「ニュピ」
( Nyepi ) さて、まだニュピについて大事なことをお話ししていませんでした。
この日は他のヒンドゥー教のハリ・ラヤ(祝日)に比べ、1番多く規制がされる日です。一日中音を出してはダメ、外へ出てはダメ、仕事をしてはダメ、男女の交わりダメ、電気をつけてはダメ。前日の騒々しさと180度逆に「ニュピ」は一日静かにせねばなりません。この日一日、仕事の事もその他の日常の雑用も忘れ、神様のことだけ考える(瞑想する)ための日なのです。
近所の人から聞いた話によると、以前(20〜30年前)はまだ人間が通りへ出ることは許されていたそうですが、インドネシア・ダルマ・ヒンドゥー協会というヒンドゥー教の協会が十数年前に「ニュピ」当日の規制を制定しなおし、今ではオートバイ、車、人間、全て一日外出禁止となっています。もう一つ言い忘れましたが台所で炊事もダメです。以前、厳しい村ではたばこに火をつけるのも禁じられていたそうです。
でもゼッタイ守らない人がいるはず!!と私は思ったのです。警察や村の代表者が通りでチェックしているんですが、ちょっとくらい…と思う人は必ずいると。
当日は朝7時までは外出できます。早起きして6時くらいに通りへ出ると、休日気分の老人、若者、子供たちが遊歩道気分で歩いています。私も久しぶりに早朝の散歩と、初めて体験するニュピの朝を楽しみました。そして7時、町内の木の半鐘が鳴り「家へ戻れ」の合図です。こうしてニュピの一日は、家の中で静かに過ごすことになるのです。
ここで皆さんの中に疑問を持たれている方もいらっしゃるでしょう。観光客はどうなのかと。いいえ、全ての観光客が従わねばなりません。観光地といわれる場所のレストランは全て閉店です。許可を得ているホテルのみ泊まり客の食事の準備ができるそうです。もちろん車で島内観光なんて不可能です。電気をつけるのが許されるのは、産中の女性のいる家と病院。また車を走らせていいのは急病人を乗せた車に限ります。
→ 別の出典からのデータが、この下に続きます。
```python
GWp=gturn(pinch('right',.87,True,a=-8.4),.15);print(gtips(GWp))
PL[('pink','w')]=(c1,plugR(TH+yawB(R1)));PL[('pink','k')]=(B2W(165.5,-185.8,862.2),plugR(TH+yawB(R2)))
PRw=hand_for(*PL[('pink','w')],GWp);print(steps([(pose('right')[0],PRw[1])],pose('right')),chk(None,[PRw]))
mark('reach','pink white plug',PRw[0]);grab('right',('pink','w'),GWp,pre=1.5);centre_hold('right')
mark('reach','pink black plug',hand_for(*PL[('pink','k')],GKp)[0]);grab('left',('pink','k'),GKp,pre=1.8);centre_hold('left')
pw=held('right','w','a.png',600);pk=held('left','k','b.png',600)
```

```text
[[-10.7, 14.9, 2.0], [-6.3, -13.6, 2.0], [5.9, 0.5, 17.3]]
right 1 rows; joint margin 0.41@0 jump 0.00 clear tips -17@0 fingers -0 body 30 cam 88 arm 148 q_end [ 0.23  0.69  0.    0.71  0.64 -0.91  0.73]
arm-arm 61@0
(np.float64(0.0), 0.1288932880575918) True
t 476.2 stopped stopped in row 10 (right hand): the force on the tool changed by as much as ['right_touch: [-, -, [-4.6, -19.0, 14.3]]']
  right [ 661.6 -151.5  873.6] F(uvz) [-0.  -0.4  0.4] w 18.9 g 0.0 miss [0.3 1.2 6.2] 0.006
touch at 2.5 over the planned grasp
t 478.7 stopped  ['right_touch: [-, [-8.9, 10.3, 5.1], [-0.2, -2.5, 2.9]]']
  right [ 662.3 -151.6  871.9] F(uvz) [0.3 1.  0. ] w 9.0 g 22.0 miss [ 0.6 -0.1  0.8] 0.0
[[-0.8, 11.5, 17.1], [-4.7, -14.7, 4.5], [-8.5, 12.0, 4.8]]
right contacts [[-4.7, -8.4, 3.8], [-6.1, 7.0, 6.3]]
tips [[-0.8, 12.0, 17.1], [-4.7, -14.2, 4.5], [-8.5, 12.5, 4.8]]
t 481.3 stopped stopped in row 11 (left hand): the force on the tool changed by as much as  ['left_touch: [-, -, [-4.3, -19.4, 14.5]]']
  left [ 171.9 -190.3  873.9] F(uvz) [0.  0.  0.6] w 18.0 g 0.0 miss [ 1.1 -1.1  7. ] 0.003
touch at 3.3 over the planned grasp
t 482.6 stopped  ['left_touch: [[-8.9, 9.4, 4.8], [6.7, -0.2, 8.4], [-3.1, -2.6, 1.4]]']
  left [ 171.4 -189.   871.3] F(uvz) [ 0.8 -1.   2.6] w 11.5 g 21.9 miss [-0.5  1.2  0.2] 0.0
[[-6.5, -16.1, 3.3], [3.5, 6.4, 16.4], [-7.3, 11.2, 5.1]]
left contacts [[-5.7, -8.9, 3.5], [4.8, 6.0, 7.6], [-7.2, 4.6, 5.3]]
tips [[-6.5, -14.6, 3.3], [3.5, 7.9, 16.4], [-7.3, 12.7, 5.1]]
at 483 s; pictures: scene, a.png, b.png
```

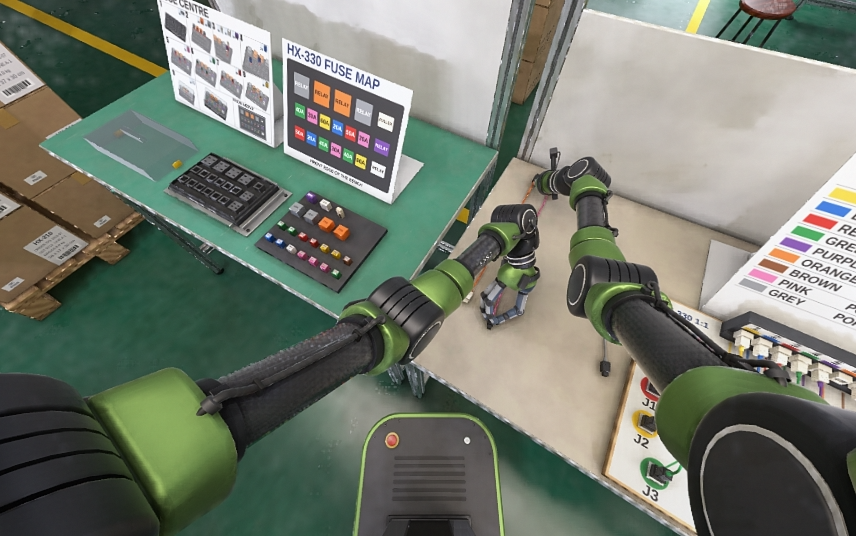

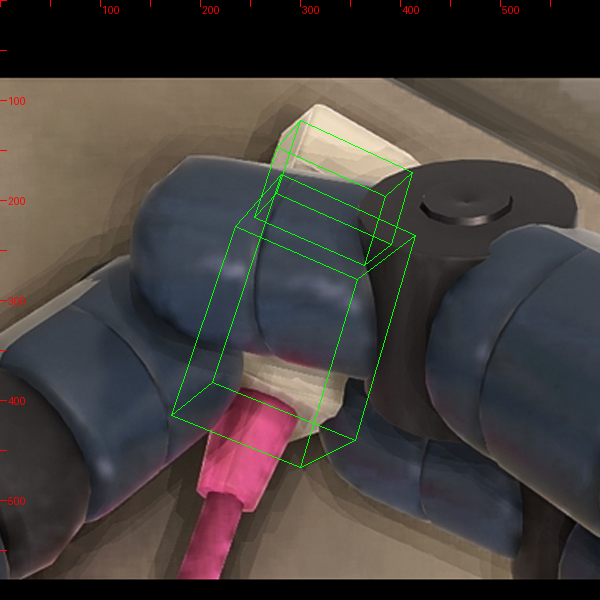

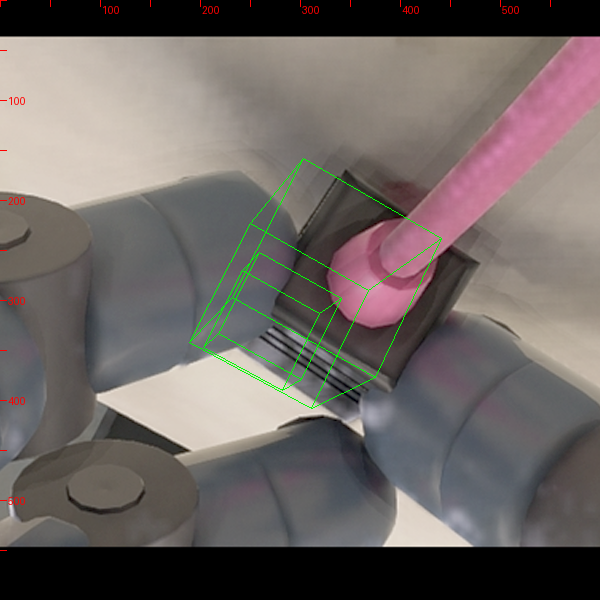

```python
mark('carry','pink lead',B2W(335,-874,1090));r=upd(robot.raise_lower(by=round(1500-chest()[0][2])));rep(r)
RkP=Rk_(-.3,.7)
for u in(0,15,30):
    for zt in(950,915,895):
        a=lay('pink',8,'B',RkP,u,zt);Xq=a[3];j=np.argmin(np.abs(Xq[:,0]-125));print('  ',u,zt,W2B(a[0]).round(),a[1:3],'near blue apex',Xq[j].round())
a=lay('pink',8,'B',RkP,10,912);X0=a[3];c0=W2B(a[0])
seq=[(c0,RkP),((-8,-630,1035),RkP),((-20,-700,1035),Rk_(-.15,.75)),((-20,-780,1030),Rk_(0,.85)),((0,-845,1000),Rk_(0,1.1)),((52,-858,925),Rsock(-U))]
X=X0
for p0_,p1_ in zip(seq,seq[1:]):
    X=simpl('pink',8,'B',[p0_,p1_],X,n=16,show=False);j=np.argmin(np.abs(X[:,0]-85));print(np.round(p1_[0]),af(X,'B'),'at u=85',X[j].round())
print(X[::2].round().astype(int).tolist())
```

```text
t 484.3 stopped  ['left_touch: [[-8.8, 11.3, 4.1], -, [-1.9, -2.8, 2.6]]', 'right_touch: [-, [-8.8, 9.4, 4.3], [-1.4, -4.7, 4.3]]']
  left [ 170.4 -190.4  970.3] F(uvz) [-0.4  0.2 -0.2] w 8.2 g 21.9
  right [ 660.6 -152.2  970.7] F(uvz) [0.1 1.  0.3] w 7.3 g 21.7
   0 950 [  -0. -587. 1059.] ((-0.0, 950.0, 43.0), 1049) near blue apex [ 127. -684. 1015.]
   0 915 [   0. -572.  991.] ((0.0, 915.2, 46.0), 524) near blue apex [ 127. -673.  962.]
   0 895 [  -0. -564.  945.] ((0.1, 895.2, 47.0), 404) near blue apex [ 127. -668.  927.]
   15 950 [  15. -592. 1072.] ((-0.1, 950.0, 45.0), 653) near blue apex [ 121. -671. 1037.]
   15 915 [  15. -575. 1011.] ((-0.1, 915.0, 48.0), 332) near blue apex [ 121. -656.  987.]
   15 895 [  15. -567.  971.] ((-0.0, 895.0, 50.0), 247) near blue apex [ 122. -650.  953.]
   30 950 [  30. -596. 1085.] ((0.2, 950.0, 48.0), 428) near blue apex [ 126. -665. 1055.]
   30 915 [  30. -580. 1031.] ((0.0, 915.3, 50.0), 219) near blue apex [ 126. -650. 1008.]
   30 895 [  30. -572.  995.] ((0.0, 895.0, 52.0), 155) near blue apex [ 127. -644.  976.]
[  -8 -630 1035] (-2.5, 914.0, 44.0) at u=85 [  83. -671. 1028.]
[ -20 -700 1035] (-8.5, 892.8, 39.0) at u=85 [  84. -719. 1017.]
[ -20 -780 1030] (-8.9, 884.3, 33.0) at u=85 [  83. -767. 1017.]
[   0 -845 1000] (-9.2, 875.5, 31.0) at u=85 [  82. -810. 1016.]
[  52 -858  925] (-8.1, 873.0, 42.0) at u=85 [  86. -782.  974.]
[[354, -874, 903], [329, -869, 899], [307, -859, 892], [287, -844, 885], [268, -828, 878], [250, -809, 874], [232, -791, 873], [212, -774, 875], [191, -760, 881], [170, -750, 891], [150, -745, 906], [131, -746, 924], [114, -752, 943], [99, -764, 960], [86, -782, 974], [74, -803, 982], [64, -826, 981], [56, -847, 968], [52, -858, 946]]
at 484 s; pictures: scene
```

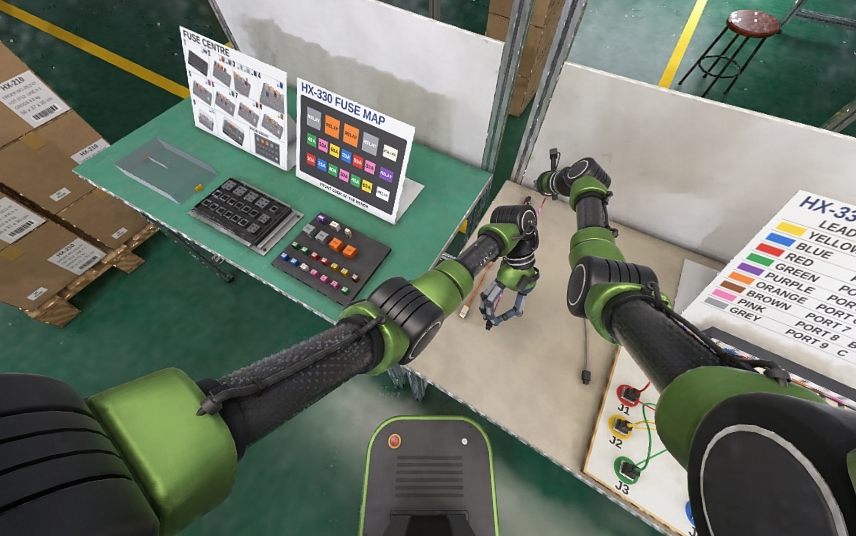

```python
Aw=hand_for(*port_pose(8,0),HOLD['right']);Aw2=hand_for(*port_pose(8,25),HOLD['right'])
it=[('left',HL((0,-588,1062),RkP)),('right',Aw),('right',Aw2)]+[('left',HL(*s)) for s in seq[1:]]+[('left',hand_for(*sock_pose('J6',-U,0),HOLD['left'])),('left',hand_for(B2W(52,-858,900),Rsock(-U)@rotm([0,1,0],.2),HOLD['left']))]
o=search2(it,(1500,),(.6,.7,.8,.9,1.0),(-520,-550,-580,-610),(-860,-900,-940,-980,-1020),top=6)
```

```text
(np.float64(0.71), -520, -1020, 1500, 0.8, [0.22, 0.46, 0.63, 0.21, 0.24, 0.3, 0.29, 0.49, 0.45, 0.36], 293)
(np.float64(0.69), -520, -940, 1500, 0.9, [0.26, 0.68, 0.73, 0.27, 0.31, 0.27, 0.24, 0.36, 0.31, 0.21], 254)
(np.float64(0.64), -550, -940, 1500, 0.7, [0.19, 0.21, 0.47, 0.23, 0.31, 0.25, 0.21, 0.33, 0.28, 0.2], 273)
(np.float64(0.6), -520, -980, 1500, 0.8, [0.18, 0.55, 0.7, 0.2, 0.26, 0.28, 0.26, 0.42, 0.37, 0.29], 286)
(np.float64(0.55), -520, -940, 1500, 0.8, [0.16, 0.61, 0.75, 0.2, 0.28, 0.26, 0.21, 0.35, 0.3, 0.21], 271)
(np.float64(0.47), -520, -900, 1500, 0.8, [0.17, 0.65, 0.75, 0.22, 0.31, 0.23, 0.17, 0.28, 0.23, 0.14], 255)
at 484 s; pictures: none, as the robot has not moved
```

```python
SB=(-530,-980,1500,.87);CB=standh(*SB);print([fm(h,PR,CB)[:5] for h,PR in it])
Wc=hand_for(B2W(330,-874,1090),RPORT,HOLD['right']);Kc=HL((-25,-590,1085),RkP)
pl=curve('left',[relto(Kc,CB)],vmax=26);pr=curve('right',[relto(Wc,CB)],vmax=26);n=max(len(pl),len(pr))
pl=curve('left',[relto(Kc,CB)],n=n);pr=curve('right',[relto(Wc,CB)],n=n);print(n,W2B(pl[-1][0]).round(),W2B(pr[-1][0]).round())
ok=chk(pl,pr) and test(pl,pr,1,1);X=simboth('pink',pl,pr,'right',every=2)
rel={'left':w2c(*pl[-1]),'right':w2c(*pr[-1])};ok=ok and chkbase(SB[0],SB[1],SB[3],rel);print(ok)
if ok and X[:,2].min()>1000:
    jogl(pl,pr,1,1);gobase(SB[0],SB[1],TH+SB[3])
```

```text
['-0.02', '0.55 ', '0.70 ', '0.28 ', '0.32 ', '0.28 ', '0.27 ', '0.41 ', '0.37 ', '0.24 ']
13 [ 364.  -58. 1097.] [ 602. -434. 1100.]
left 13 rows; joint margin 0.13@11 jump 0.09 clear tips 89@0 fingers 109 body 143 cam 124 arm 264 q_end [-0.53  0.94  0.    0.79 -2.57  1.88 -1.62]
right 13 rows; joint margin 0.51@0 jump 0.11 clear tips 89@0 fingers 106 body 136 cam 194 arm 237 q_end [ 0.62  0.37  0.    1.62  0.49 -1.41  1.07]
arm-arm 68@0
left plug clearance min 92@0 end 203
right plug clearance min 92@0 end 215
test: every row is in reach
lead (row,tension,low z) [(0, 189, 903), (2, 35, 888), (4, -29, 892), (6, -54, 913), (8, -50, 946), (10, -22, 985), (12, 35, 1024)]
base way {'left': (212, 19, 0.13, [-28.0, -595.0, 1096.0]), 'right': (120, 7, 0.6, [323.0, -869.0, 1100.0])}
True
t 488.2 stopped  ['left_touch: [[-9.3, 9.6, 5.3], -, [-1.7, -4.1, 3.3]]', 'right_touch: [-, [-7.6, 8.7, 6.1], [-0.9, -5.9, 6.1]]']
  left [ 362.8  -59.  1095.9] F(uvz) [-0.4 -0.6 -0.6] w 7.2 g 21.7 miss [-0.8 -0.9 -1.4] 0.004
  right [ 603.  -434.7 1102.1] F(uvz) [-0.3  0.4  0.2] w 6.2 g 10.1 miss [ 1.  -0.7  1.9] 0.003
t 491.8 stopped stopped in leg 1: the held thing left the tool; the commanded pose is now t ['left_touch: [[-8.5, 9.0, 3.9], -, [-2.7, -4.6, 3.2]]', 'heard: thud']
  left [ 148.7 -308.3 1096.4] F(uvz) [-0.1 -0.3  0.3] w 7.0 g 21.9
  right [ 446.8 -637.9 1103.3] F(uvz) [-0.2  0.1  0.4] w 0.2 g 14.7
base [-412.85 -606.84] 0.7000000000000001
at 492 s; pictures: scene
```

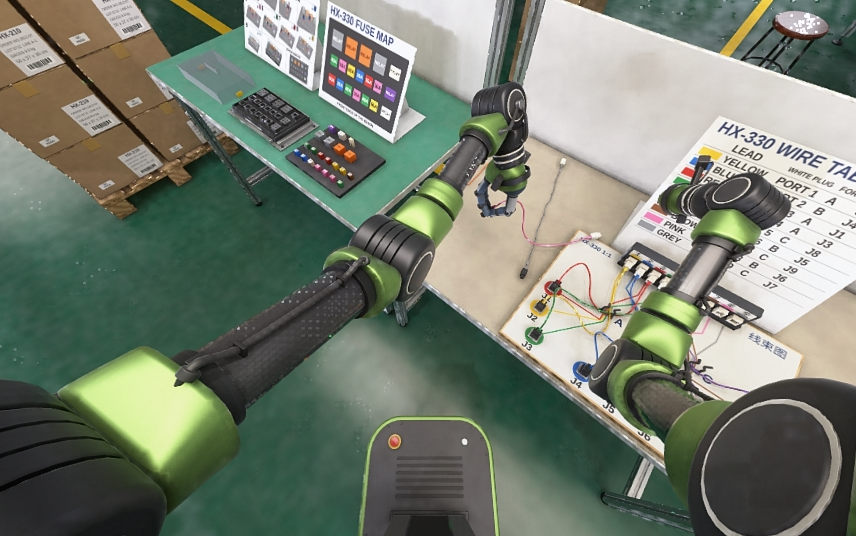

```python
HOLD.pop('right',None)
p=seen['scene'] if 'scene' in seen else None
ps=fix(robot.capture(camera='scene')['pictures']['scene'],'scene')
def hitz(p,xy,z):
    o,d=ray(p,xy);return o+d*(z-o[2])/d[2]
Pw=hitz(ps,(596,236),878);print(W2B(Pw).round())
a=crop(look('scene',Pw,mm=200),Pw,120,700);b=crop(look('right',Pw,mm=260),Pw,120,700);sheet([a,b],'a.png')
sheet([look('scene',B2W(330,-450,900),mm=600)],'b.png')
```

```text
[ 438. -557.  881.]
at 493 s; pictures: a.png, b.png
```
どうしても気になる私は、観光客という強みで夜8時に通りまで出てみる事にしました。います、います!若者がひっそり集まって道のど真ん中で座ってひそひそと会談。勿論この通りへ出るまでの道はまっ暗、家々はみんな明かりを消しています。そうしているうちに例の村役のおじさんの持つ懐中電灯の光。若者は早々に逃げ帰ります。もう少しねばっていると、ひとりの若者がつかまって説教が始まりました。ここで私もあきらめ暗い道を戻ったのでした。
規制やぶりの若者と私とで話した事は、「あいつ規制破りだ」「え?何?誰が?」「あの星。あんな明るくしてちゃあ村役に叱られる」「きっと宗教が違うんだろう」というようなことです。この強いバリ・ヒンドゥー教の規制も流石に天界までは届かないようです。